Rabino - ¿Qué tienes tú que decir?
Simeón - Bueno, en realidad, yo no digo nada. Moisés se me adelantó. ¿No lo oyeron ustedes? Que nadie tenga más, que nadie tenga menos. Que a ninguno le sobre el pan, que a ninguno le falte el pan. Esa es la ley de Moisés. Y yo soy hijo de Moisés, ¿verdad? Y aquél que está allá, don Eliazín, también. ¿Y por qué él tiene los graneros llenos, reventando de trigo y de cebada, y yo me estoy muriendo de hambre, eh?
Rabino - ¡Cállate tú también, impertinente! Eso que dices no tiene nada que ver con la palabra de Dios. Si quieres hablar de política, vete a la taberna.
Simeón - Yo no estoy hablando de política, rabino. Yo estoy diciendo que mis hijos no tienen un bocado de pan para comer.

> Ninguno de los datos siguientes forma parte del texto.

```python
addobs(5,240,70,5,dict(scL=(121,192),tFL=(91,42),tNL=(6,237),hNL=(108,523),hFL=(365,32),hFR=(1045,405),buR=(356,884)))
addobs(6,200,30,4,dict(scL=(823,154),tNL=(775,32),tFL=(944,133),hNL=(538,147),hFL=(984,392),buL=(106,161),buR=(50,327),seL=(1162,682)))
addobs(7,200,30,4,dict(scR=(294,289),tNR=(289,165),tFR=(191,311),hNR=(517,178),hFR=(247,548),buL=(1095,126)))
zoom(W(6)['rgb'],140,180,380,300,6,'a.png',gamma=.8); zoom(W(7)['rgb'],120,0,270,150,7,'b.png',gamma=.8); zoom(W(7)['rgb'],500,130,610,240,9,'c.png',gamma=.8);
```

Rabino - ¡Comer, comer! Ustedes sólo piensan en comer. Hermanos, estamos en la casa de Dios. Olvidemos por un momento las preocupaciones materiales y hablemos de las cosas del espíritu.

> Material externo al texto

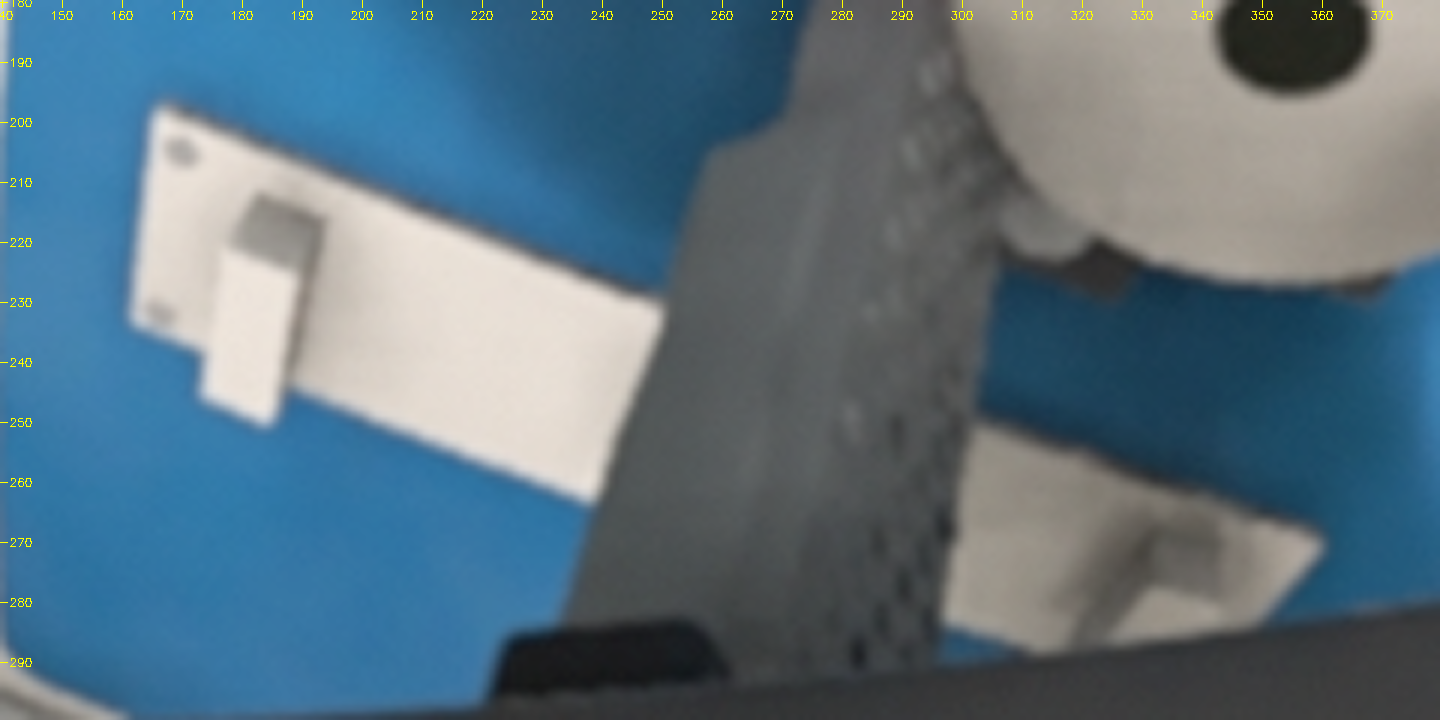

Mujer - ¡Claro, porque tú comes caliente todos los días! ¡Si tuvieras hambre, venderías tu espíritu por un plato de lentejas!
Rabino - ¡Saquen a esa gritona de la sinagoga! ¡No voy a permitir ninguna falta de respeto en este lugar santo! Ejem... Hablemos de las cosas santas, del pan divino, del maná. Como nos dijo la lectura, el maná caía del cielo sobre los israelitas...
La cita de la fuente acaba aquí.